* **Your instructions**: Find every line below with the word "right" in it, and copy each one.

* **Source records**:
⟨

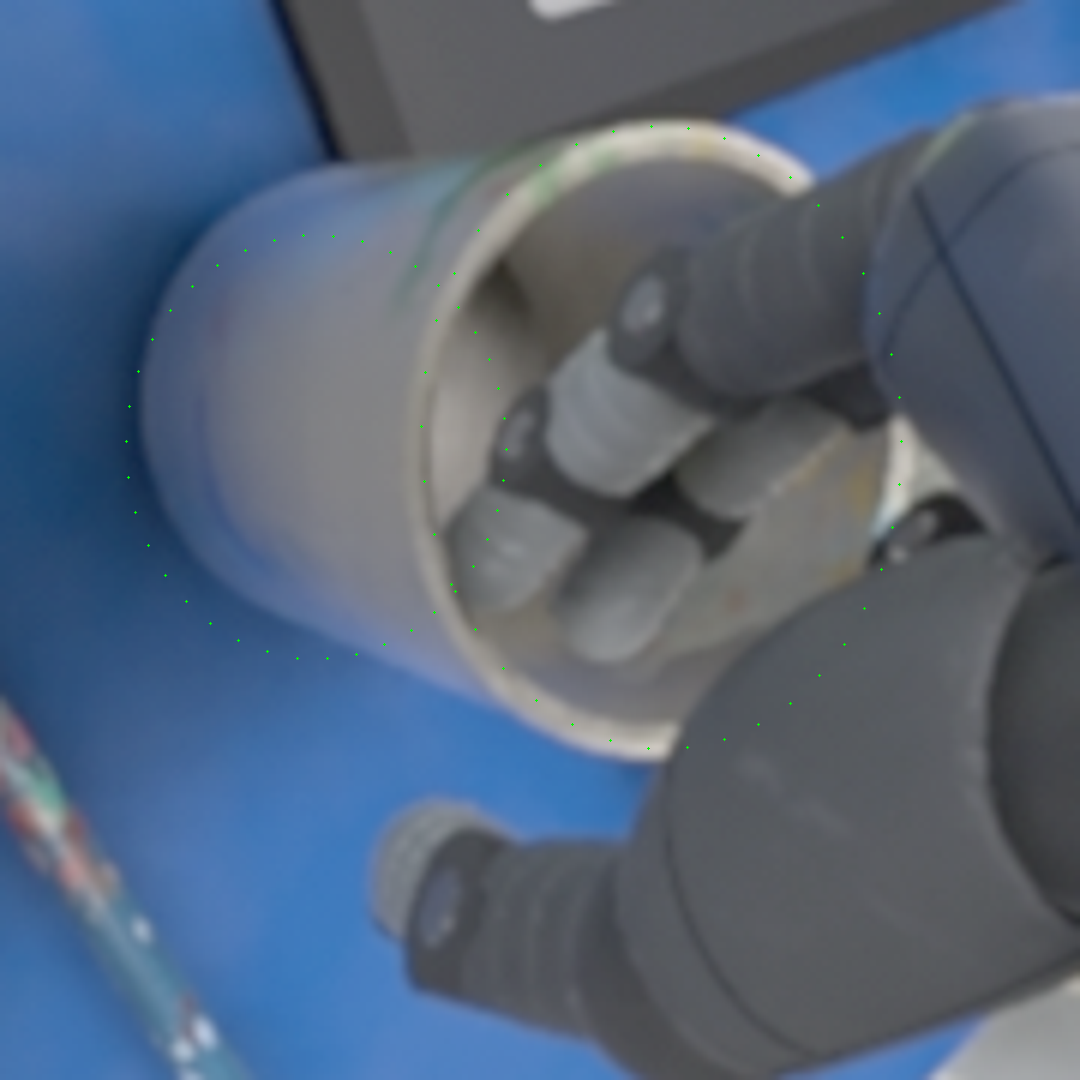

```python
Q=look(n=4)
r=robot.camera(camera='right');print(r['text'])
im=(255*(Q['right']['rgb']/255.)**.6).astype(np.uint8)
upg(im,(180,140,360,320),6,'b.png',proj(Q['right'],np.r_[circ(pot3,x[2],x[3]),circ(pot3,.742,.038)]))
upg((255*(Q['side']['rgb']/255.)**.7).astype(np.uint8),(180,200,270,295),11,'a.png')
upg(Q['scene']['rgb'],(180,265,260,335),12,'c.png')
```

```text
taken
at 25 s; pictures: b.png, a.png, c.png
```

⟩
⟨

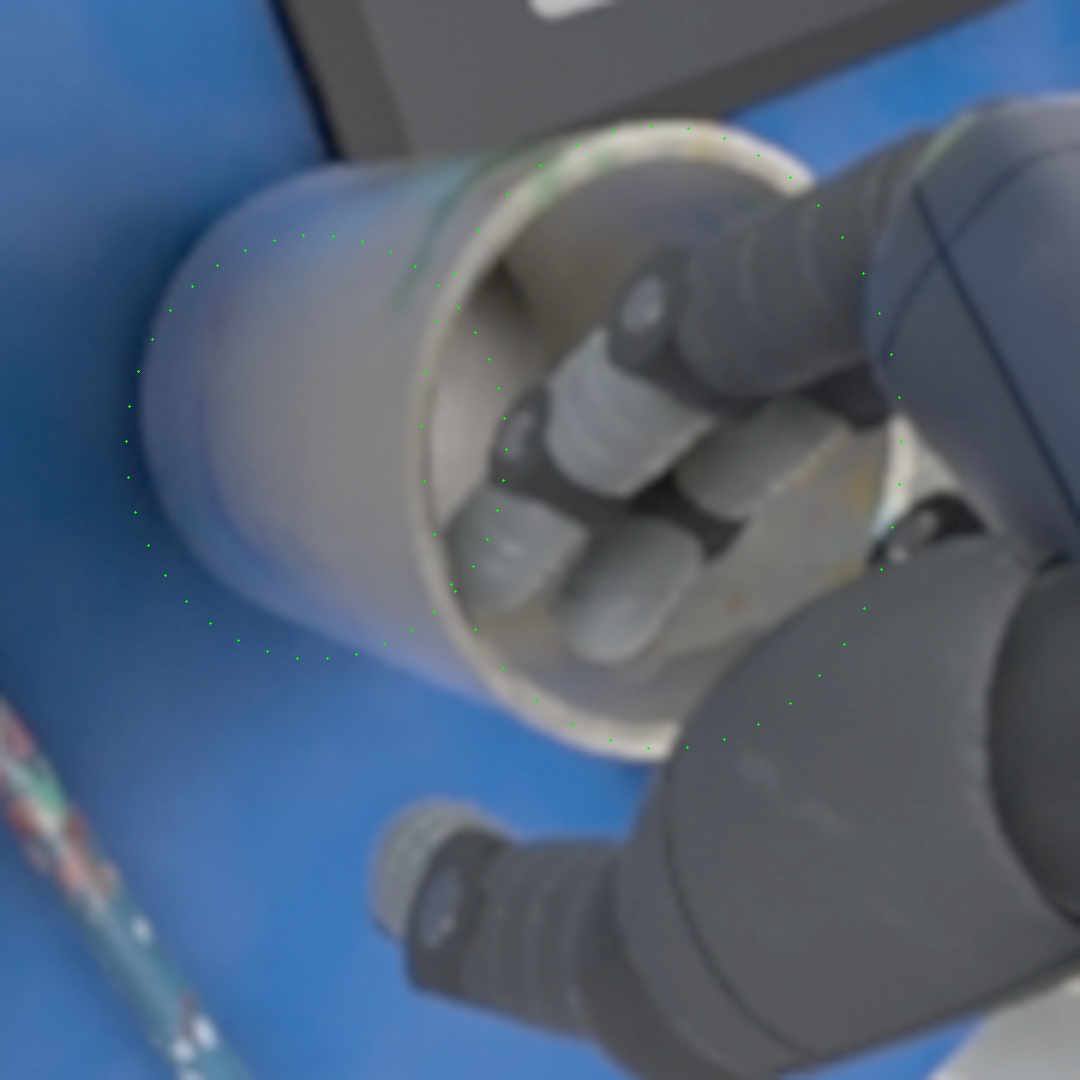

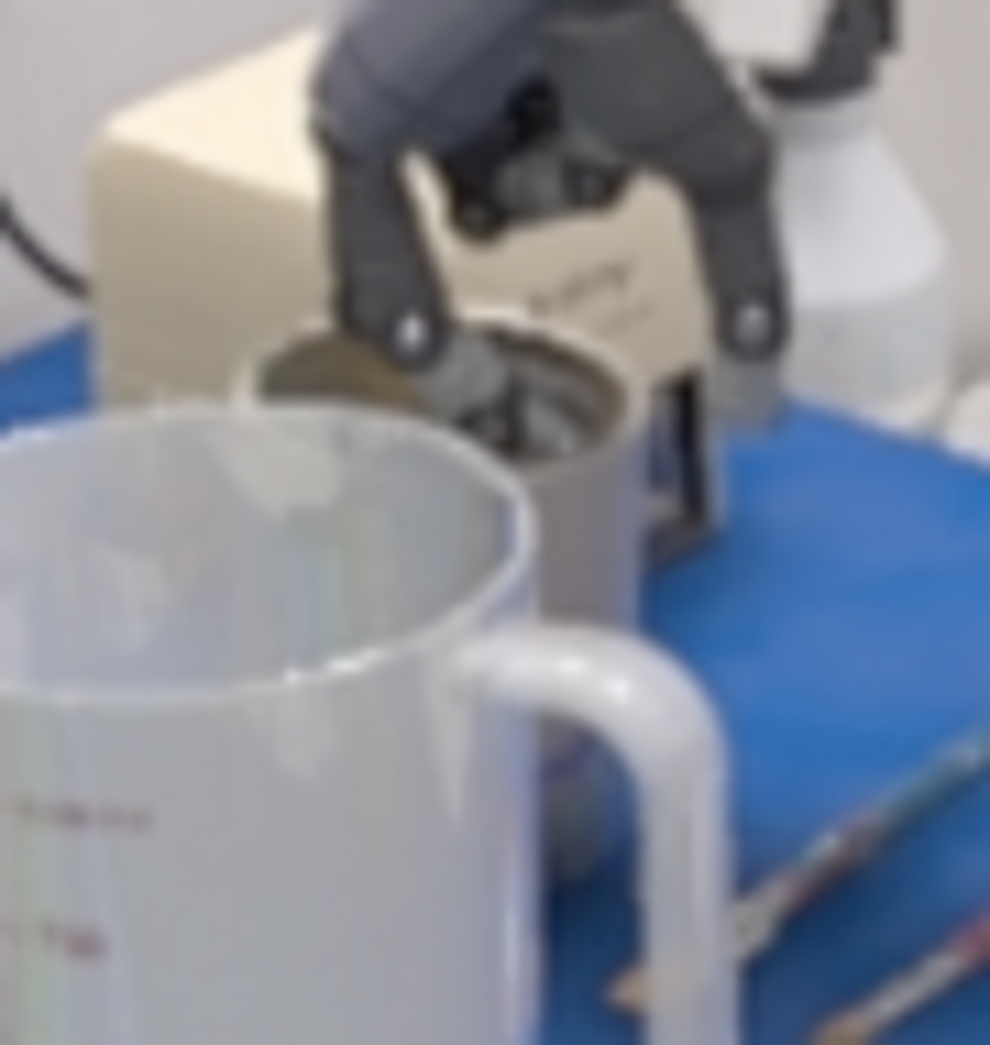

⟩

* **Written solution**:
r=robot.camera(camera='right');print(r['text'])
im=(255*(Q['right']['rgb']/255.)**.6).astype(np.uint8)
upg(im,(180,140,360,320),6,'b.png',proj(Q['right'],np.r_[circ(pot3,x[2],x[3]),circ(pot3,.742,.038)]))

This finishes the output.